Las minas de Cerdeña, formadas por yacimientos de zinc y plomo, rivalizaban con las de Galia, Hispania y Dacia.

Habían desembarcado allí, a la sombra de las escalonadas mesetas dominadas por la achaparrada montaña, en el centro de la vasta llanura llamada del Campidano.

El clima era húmedo y transformaba el aire en un pesado vapor difícilmente respirable.

Desde hacía casi dos horas, los penados avanzaban en apretadas filas. Calixto levantó los ojos al cielo. La masa opaca de las nubes anunciaba la proximidad de la tormenta. La lluvia, tan esperada desde hacía seis meses, iba a caer por fin sobre la isla.

Seis meses ya…

La mina se perfiló en el flanco de la colina. La mina, con su fardo de sufrimientos cotidianos. Un calvario que la toxicidad de los humos hacía insoportable.

Para trocear las rocas, los que dirigían el trabajo sólo habían encontrado un medio: las rocas eran caldeadas hasta temperaturas muy altas y, luego, regadas. Se producía así una considerable evaporación de gas, que desgastaba cada día más los pulmones de los condenados. Estaban también las infiltracionesde agua que aparecían intermitentemente y empapaban el suelo donde, pese a todo, era necesario trabajar día tras día.

Calixto se limpió maquinalmente la espesa capa de barro que se adhería a su frente y sus mejillas y siguió avivando el fuego bajo las rocas.

Hacía tres semanas que le habían asignado aquella tarea. Al principio, se había dicho que no lo resistiría. Pero con el paso de los días y la ayuda de la costumbre se había vuelto indiferente. Había concluido que tal vez la muerte no le quisiera todavía.

Ya en los primeros tiempos de cautiverio fue llevado a presencia de los confesores de la Fe. Casi todas las noches, a espaldas de los guardias, se reunían en la penumbra para dar gracias al Señor, convencidos de que con su sufrimiento contribuían a una mayor gloria de Dios. Poco importaba pues el tormento del cuerpo, puesto que el alma, intacta, obtenía de otra parte su sustancia.

La llamada de la campana le arrancó de sus pensamientos.

– El cielo ha acabado por escucharme – susurró una voz a pocos pasos.

Se volvió y, a la móvil luz de las antorchas, reconoció a Khem, un esclavo fenicio condenado por haber asesinado a la esposa de su amo. No tenía más de veinte años, pero aparentaba diez más. Los tres años que llevaba allí habían tallado su rostro como con un buril.
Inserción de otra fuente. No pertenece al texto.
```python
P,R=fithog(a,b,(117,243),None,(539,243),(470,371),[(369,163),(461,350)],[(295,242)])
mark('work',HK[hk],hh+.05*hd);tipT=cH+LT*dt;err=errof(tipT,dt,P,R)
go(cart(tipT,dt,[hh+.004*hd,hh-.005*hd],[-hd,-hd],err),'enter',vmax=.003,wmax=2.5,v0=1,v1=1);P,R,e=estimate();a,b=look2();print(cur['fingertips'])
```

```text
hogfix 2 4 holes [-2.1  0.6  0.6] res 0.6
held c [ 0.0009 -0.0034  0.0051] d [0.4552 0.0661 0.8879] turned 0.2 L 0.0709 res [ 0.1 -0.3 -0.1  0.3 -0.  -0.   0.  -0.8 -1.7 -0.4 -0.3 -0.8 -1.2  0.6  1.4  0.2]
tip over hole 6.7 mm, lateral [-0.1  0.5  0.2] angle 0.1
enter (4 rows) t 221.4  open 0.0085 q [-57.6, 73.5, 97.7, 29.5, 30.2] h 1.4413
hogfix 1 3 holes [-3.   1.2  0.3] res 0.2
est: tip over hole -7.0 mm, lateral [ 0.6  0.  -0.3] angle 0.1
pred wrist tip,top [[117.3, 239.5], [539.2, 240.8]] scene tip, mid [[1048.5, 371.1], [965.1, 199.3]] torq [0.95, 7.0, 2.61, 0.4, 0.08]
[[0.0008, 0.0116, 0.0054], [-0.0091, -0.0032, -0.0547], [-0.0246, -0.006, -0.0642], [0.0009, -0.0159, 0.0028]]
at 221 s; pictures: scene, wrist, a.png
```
Cuando sonreía, su piel seca se resquebrajaba como un viejo papiro.

– Sí, Khem, el cielo nos ha escuchado. Llueve.

Estaban ahora fuera de la galería. Las nubes se vaciaban sobre la llanura y trombas de agua cerraban el horizonte, haciendo casi nula la visibilidad. El monte Limbara, que se encontraba adosado al campamento y casi podía tocarse con la mano cuando hacía buen tiempo, se había convertido en un sudario.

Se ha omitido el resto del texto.